Hey Flyte Community, we are considering some big a...
# flyte-support
s
Hey Flyte Community, we are considering some big architectural choices in Flyte, and I wanted to ask: how many of you are using multiple launch plans tied to the same workflow? I am specifically trying to answer the question of whether launch plans need to be separate entities at all, or whether the functionality (schedules, default inputs, etc) can simply live in the workflow interface. Thanks!
f
Cc @brief-window-55364 @cool-lifeguard-49380 @clean-glass-36808 @future-monitor-58430 your inputs will be valuable
c
Happy to talk @silly-toddler-37820
But I think for us the TL;DR is that we use launchplans 1. instead of subworkflows in some very large workflows to make sure that there aren’t too many nodes in a workflow (execution) to not overload the UI or run into other limitations. Basically, we rely on creating sub-executions. 2. To attach schedules to workflows
f
We use reference launch plans pretty heavily at LinkedIn (i think perhaps the reference workflows will also work for those cases if properly supported?) I am sure there are several patterns of our users using launch plans, but one notable pattern that I see is to reuse workflow across environments. For example, users may have different data paths, schedules, etc. for staging vs dev. They often will have a structure similar to this: • src/flows/workflow.py • src/flows/prod/launch_plan.py -- imports workflow, defines a launch plan, schedules it, notifications are sent to oncalls. • src/flows/dev/launch_plan.py -- imports workflows, defines a launch plan, no schedule, notifications are sent to the current user. cc: @careful-analyst-27506 as well.
c
+1 for Ankit's description above. We also use launchplans to associate different dataplanes/clusters for the same source workflow. Overall having launchplans as an distinct entity from workflows has been quite useful. Curiuos, what architectural changes did you have in mind ?
c
I haven’t looked into our code base deeply but we definitely reuse workflows across control Flyte installations like dev/prod as well extremely heavily.
s
Thank you all for the detailed feedback - in particular I love the example of using Launch Plans to facilitate the promotion of a workflow from dev to prod 🙂. That's a perfect use case for having multiple launch plans pointed to the same workflow.

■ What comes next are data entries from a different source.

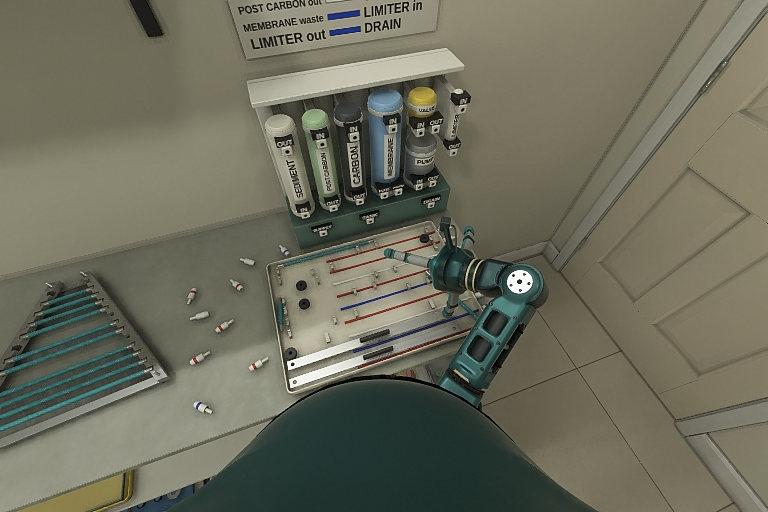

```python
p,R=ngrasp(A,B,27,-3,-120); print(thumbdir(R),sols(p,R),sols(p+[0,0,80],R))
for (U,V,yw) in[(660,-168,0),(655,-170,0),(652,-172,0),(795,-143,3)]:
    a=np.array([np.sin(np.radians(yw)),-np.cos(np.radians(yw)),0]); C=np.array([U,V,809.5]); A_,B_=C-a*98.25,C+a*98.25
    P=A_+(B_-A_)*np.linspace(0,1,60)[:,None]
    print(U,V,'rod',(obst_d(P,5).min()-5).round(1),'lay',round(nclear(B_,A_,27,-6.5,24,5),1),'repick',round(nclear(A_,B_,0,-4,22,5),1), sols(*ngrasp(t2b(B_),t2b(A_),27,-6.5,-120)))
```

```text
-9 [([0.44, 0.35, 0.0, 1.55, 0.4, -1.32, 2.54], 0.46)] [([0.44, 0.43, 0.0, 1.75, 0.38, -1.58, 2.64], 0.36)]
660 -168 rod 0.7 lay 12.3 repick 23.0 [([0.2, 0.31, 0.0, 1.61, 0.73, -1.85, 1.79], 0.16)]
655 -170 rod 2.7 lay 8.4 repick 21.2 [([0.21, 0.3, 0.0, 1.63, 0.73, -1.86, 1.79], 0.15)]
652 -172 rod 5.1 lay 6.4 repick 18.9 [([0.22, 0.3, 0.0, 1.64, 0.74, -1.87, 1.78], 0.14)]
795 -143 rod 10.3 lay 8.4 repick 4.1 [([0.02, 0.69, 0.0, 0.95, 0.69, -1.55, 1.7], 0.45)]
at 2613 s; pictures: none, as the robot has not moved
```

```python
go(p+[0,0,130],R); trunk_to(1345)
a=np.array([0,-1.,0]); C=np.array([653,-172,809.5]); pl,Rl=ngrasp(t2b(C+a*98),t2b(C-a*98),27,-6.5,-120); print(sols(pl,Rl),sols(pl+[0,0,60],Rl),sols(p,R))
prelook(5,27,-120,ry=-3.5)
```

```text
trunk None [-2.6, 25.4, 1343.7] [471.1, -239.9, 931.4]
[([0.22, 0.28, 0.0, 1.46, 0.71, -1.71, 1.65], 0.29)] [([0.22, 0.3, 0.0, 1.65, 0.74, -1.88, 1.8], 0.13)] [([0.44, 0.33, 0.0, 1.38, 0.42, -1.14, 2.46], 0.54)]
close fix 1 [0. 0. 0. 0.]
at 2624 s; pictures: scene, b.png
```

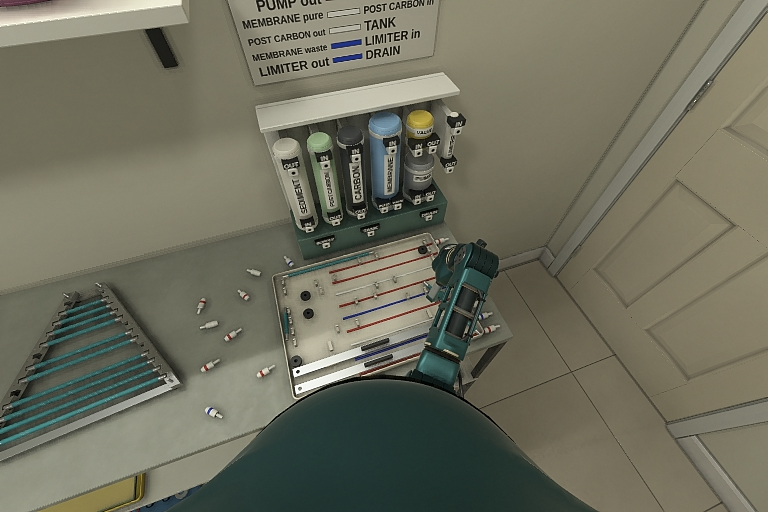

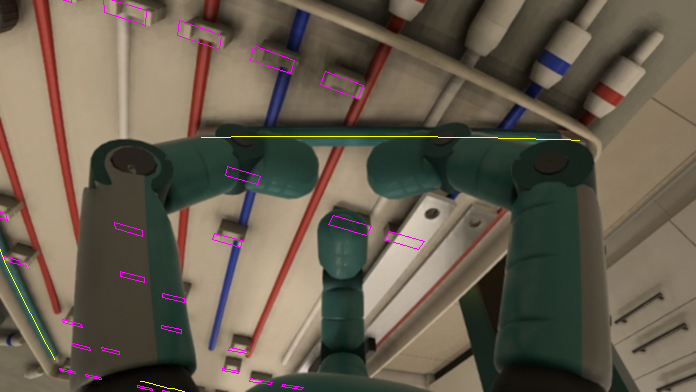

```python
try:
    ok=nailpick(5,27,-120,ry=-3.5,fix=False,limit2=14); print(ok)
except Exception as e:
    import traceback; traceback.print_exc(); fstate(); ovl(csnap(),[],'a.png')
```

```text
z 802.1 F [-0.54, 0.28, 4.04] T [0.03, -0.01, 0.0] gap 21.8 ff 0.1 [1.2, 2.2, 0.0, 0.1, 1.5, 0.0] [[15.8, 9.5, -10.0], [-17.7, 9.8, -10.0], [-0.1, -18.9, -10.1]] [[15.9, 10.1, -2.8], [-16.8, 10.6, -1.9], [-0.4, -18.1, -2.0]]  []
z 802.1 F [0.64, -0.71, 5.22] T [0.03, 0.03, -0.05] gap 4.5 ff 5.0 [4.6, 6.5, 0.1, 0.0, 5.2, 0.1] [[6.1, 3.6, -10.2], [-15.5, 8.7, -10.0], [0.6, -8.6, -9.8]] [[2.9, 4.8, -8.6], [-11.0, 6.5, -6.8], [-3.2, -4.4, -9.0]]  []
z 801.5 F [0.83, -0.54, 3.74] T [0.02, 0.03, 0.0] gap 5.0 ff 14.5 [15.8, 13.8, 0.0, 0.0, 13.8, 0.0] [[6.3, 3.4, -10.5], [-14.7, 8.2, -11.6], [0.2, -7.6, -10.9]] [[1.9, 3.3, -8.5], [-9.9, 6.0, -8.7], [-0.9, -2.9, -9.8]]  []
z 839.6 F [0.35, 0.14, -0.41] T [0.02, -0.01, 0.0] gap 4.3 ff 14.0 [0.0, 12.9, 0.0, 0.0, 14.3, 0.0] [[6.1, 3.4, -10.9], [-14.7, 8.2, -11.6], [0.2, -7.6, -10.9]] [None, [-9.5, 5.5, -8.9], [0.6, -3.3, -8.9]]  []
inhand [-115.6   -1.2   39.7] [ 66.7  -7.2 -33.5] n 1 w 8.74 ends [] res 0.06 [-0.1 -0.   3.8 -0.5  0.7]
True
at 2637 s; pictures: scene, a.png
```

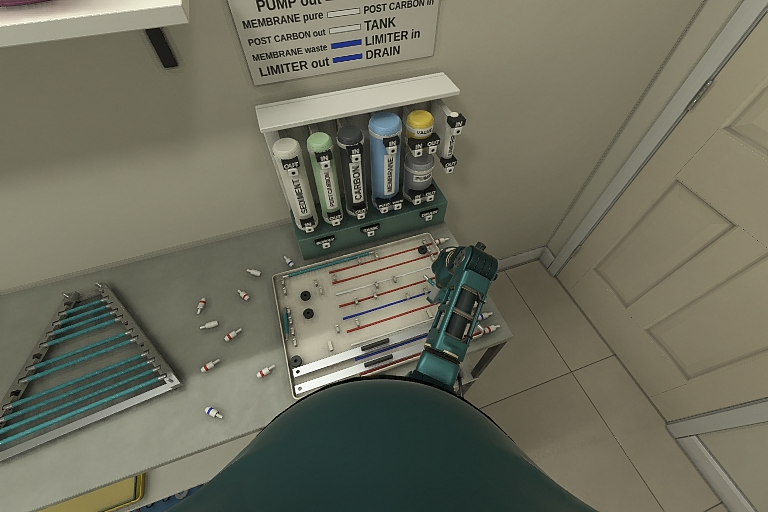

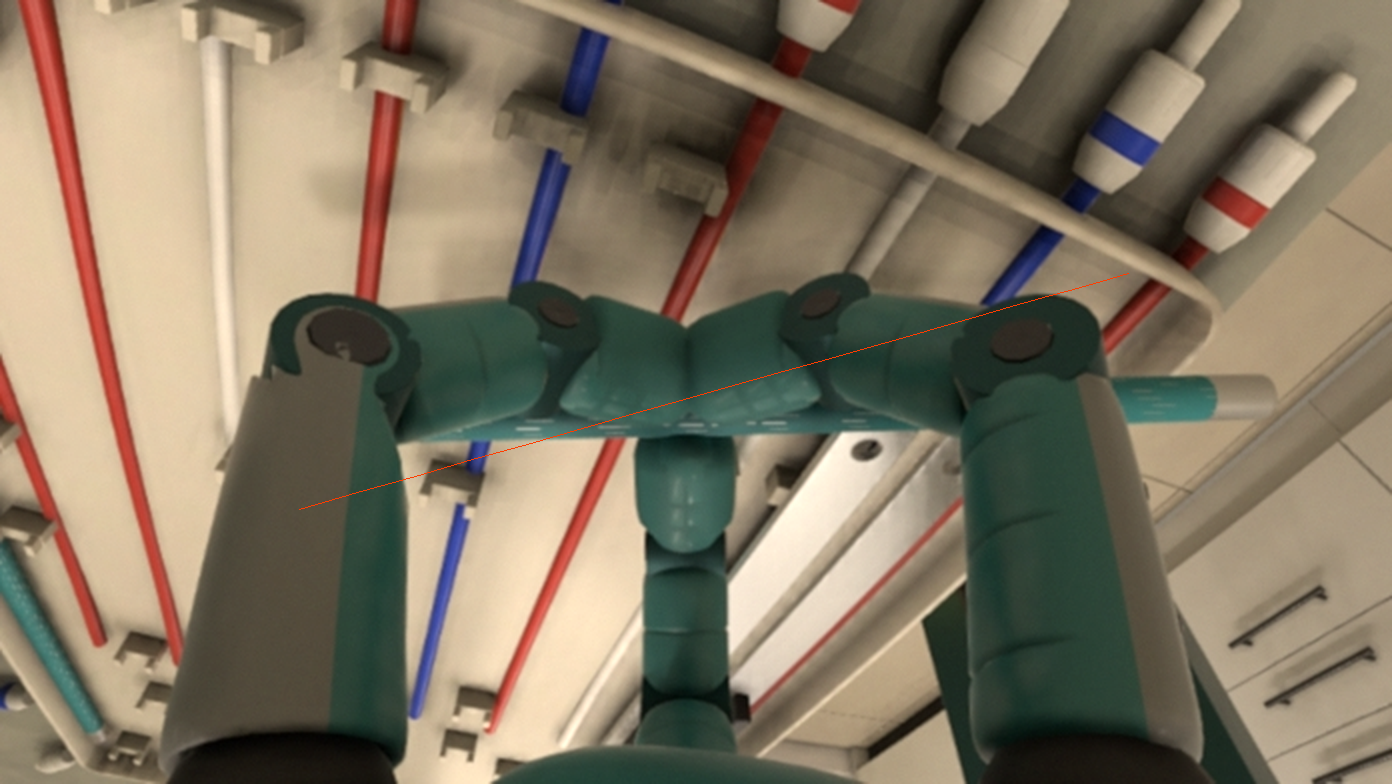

Curious, what architectural changes did you have in mind ?
I was thinking that we could maybe combine the workflow and launch plan interfaces (i.e. add schedules to workflows directly, kick off subworkflows directly).
b
Don't think we have at Spotify have any big preference for us but we do use the launch plans heavily.
As entrypoints only for both local and remote. Usually we use the domains for dev developments and so on.